誰が相続人になるかについては、民法で決められています。
相続人になる人は、次のとおりです。
②~④の場合、先順位の人がいる場合、後順位の人は相続人になれません。
子どもがいるのに、親などの直系尊属が相続人になることはないのです。
①配偶者は必ず相続人になる
②被相続人に子どもがいる場合、子ども
子どもがいたが被相続人より先に死亡していた場合、子どもの子ども
③被相続人に子どもがいない場合、親などの直系尊属
④被相続人に子どもがいない場合で、かつ、親などの直系尊属が被相続人より先に死亡している場合、兄弟姉妹
兄弟姉妹が被相続人より先に死亡している場合、兄弟姉妹の子ども
2離婚した元配偶者は相続人ではない
配偶者は、必ず相続人になります。
配偶者とは、相続が発生した時点の配偶者です。
相続が発生する直前に配偶者になった場合、配偶者です。
配偶者だから、相続人になります。
相続が発生する直前に配偶者でなくなった場合、配偶者でありません。
配偶者ではないから、相続人になりません。
離婚した元配偶者は、相続人ではありません。
配偶者とは、法律上の配偶者です。
内縁の配偶者や事実婚の配偶者は、相続人になりません。
被相続人が再婚していた場合、再婚配偶者は相続人になります。
相続が発生する直前に法律上の配偶者になった場合、配偶者です。
配偶者だから、相続人になります。
3離婚後でも子どもは相続人になる
①父母が離婚しても子どもは相続人になる
被相続人に子どもがいる場合、子どもは相続人になります。
実の子どもは、もちろんのこと、被相続人の子どもです。
被相続人が養親になる養子縁組した場合、養子は被相続人の子どもです。
被相続人が認知した子どもは、被相続人の子どもです。
出生前の胎児も、被相続人の子どもに含まれます。
被相続人が離婚した後、元配偶者が引き取った子どもは、被相続人の子どもです。
被相続人の子どもだから、相続人になります。
元配偶者が引き取っても、子どもでなくなることはないからです。
被相続人が離婚しても、親権をどちらが持っていたとしても、子どもでなくなることはありません。

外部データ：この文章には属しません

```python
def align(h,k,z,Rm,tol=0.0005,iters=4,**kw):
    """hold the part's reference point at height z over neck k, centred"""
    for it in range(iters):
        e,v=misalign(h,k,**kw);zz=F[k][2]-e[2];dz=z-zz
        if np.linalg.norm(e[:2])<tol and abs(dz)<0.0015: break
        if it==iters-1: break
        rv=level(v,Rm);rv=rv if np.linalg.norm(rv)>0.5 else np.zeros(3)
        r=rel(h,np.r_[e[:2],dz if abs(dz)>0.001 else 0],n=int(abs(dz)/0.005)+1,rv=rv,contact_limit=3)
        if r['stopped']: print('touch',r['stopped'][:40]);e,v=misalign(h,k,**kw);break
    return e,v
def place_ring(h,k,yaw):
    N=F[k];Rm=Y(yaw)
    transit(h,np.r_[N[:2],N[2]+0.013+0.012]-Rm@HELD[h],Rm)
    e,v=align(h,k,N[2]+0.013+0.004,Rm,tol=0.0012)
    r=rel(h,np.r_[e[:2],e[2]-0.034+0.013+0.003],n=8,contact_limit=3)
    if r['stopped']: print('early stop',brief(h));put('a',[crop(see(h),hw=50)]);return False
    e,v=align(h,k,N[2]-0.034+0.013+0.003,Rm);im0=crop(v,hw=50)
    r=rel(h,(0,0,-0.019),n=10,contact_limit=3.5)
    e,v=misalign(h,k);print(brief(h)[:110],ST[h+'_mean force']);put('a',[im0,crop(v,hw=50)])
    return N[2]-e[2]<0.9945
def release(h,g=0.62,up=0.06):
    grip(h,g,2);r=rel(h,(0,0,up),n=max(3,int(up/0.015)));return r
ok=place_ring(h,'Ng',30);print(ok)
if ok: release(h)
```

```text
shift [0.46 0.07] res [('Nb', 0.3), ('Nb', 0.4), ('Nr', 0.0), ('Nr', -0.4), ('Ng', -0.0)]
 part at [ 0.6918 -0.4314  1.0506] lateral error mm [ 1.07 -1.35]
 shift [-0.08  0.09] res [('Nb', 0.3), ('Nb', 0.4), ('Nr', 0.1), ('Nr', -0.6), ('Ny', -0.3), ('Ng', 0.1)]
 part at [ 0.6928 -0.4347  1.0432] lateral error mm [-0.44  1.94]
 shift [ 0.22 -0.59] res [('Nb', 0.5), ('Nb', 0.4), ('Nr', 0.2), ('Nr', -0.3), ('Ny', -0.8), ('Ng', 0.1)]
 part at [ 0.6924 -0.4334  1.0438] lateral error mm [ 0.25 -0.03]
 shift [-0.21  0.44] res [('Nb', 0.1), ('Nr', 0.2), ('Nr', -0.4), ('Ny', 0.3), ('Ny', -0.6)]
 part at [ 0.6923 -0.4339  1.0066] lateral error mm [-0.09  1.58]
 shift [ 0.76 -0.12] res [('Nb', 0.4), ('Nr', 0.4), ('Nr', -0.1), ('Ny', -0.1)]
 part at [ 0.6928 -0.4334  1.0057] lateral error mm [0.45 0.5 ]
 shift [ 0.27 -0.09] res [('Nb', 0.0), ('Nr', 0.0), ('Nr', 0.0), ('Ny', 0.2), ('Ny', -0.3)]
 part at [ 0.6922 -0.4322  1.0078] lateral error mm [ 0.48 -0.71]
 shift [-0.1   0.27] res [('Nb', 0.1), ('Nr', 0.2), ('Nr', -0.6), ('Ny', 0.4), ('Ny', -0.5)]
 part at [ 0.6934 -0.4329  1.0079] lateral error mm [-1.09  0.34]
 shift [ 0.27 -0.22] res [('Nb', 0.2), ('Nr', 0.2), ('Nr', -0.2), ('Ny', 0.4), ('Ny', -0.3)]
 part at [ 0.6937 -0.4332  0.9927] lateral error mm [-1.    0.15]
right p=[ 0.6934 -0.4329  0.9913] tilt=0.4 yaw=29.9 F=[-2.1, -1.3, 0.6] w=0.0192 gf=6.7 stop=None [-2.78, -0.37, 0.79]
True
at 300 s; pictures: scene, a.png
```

長年音信不通であったとしても、行方不明であっても、子どもであることには変わりません。
父母が離婚しても、子どもは相続人になります。
②戸籍から抜けても子どもは相続人になる
離婚した後、元配偶者が引き取った子どもが、被相続人の戸籍から抜けていることがあります。

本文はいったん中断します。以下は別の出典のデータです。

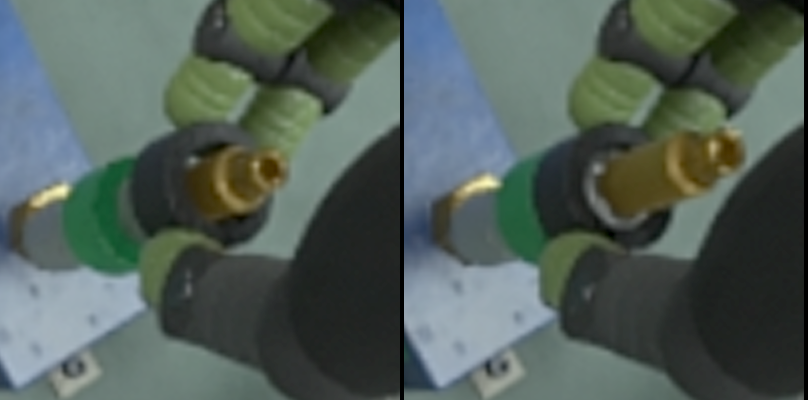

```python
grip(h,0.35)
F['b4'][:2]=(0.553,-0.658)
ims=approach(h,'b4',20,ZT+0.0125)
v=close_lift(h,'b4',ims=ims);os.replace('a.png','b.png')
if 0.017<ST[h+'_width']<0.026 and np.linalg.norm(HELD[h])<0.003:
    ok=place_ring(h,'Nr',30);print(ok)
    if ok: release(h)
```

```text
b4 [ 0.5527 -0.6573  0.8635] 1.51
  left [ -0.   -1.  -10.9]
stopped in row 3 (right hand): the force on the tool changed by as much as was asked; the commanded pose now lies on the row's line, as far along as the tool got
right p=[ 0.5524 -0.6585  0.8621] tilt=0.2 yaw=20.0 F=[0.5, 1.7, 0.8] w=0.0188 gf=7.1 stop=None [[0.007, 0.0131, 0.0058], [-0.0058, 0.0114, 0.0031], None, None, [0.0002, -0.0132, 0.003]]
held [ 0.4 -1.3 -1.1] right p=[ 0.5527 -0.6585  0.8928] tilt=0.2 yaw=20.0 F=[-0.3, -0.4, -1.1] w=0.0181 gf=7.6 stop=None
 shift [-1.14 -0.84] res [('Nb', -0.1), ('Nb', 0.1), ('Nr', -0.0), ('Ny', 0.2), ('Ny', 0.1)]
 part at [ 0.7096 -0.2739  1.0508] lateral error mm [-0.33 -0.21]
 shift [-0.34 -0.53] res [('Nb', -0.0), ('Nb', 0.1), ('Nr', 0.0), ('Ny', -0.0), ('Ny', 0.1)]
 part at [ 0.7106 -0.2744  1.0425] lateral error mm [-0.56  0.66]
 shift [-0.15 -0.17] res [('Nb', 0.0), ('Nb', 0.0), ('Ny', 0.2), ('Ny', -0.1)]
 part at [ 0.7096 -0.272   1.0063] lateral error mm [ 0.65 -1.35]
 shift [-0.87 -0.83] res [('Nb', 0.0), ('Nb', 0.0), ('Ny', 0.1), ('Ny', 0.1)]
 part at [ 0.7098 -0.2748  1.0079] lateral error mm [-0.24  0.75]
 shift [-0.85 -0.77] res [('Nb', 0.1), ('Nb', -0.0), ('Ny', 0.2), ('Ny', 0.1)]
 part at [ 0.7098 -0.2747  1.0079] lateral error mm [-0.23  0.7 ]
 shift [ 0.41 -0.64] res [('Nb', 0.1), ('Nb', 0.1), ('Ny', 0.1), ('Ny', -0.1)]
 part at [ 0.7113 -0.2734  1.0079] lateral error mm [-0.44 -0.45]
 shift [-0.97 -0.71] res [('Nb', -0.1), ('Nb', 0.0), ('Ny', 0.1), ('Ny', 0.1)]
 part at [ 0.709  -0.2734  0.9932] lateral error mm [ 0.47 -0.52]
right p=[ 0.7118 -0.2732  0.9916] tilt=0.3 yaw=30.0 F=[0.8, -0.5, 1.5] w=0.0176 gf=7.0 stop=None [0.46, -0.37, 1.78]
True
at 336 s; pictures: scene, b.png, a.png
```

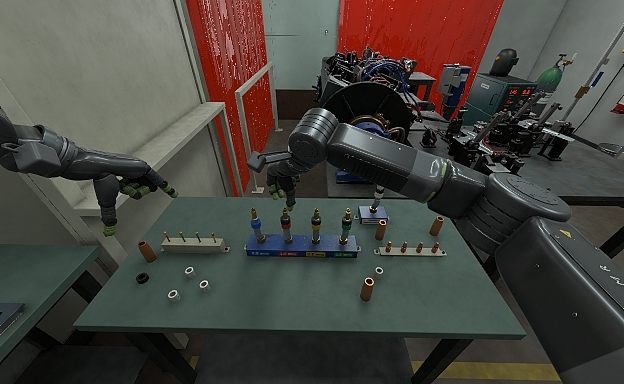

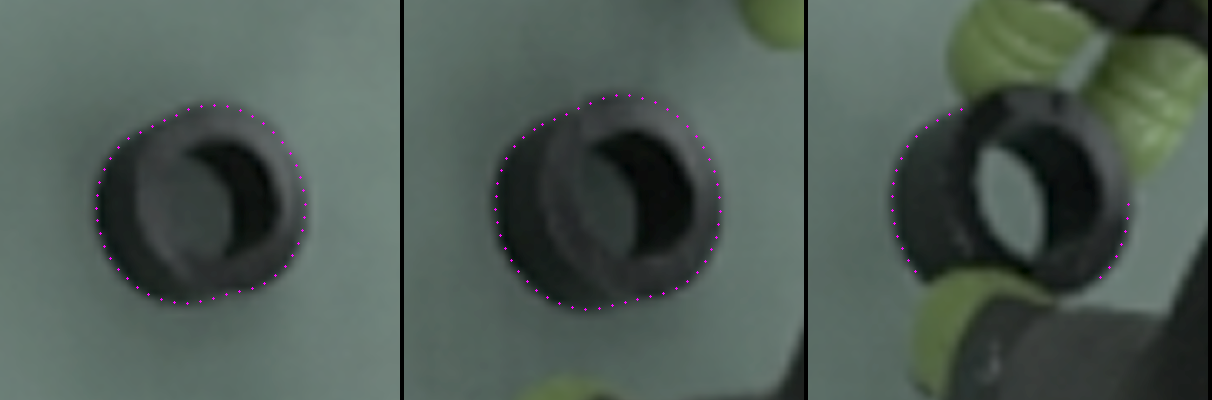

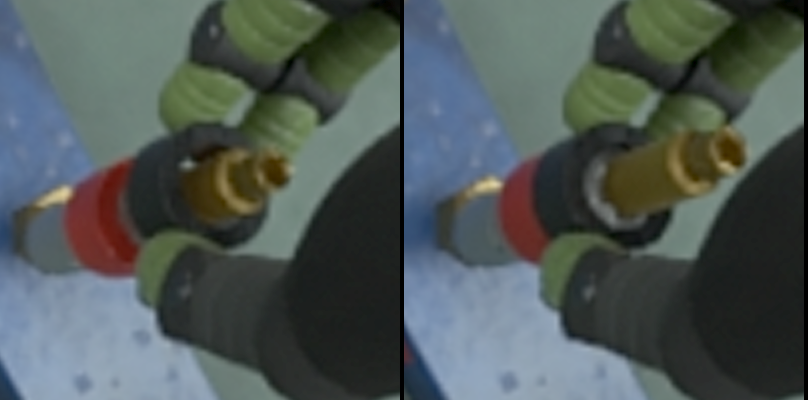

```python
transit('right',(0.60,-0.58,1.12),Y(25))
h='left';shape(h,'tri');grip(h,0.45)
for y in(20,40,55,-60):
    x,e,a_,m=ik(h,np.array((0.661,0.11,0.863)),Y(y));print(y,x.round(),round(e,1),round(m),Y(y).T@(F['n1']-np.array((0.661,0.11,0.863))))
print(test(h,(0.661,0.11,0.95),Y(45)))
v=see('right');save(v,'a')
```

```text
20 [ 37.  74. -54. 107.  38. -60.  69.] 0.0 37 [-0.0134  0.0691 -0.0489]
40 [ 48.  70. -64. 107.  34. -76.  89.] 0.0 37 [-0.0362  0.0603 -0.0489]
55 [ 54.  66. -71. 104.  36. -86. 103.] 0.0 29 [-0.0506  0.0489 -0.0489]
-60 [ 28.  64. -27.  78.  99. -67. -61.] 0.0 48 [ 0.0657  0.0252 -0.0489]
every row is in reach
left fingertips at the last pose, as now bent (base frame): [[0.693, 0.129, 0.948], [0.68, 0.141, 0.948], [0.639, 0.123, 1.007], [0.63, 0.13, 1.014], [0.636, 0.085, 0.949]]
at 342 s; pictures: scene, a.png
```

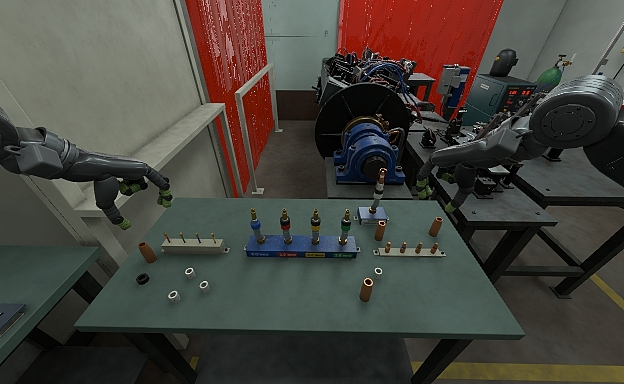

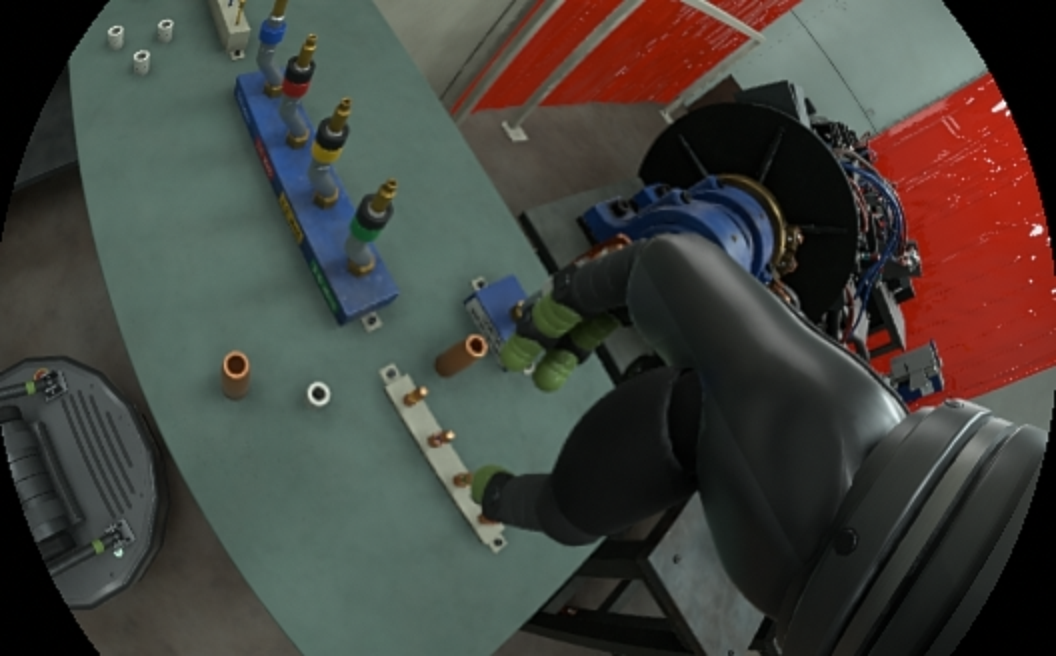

元配偶者の戸籍に入っている場合、相続に影響はありません。
元配偶者の戸籍に入っていても、被相続人の子どもだからです。
被相続人の戸籍から抜けても、子どもは相続人になります。
③氏が違っていても子どもは相続人になる
離婚した後、婚姻によって氏を変更した人は婚姻前の氏に戻ります。
離婚した元配偶者が婚姻前の氏に戻った場合、子どもを引き取っていれば子どもの氏を変更するでしょう。
被相続人の氏と別の氏を使っていることになります。
子どもが被相続人と別の氏を使っている場合、相続に影響はありません。
子どもが被相続人と別の氏を使っていても、被相続人の子どもだからです。
子どもが被相続人と別の氏を使っていても、子どもは相続人になります。
④親権がなくても相続人になる
離婚するとき、子どもが未成年である場合があります。
父母のいずれかが親権者になります。
子どもの親権者がだれであっても、相続に影響はありません。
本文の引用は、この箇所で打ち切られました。